【深層レポート】三重県津市の闇 相生町自治会長問題(2)

示現舎取材班 By 示現舎取材班

※アイキャッチ画像は相生町に停められたセンチュリー

津市取材を開始して様々な情報が寄せられたが、我々の一番の疑問はなぜ田邊哲司相生町自治会長が市役所を震わせるほど大きな存在になったのかということだ。そんな折、複数の有力な取材協力者によっておおよその全貌が見えてきた。

証言からは田邊会長以前から続く、津市の根深い問題が浮き彫りになった。本稿は証言を元に田邊会長の力の原点に迫る。

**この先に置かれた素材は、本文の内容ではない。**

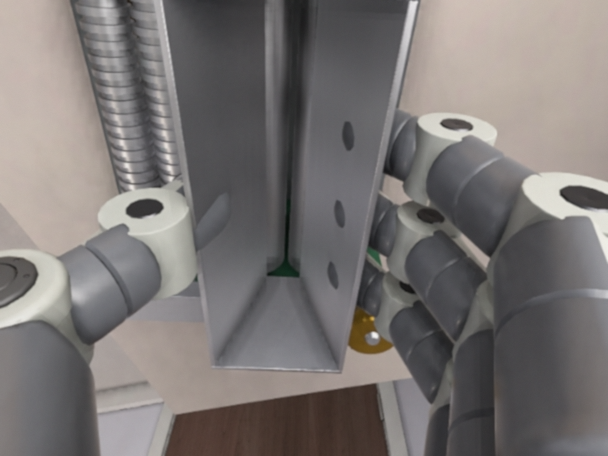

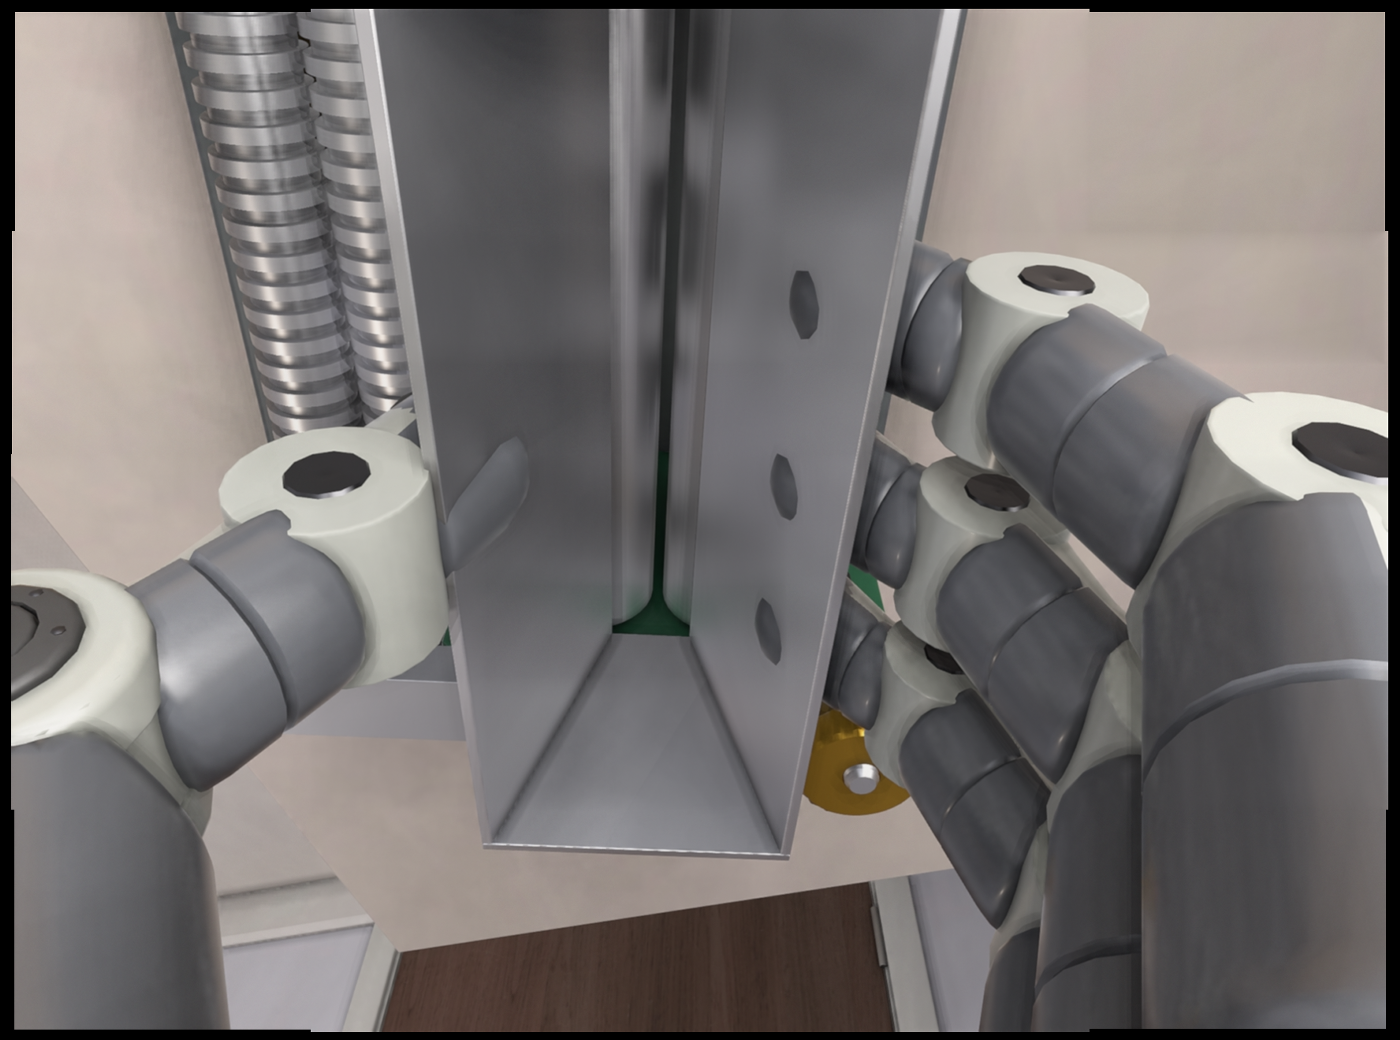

田邊会長は現在、60歳。地元、敬和小学校、東橋内中学校を卒業。少なくとも堅気のサラリーマンといった人生を歩んできたわけではない。そんな人物が「市会議員が還暦祝いをしていた」(市関係者)というから出世したものである。田邊会長の父親は愛桜会あいおうかい(現在は弘道会傘下)に属しており、相生町内に田邊組という事務所を構えていたという。絵に描いたようなアウトロー一族である。一方で娘は市立保育園に勤務、息子は津市立の学校教員。子供たちは真っ当な道を歩んでいるようだ。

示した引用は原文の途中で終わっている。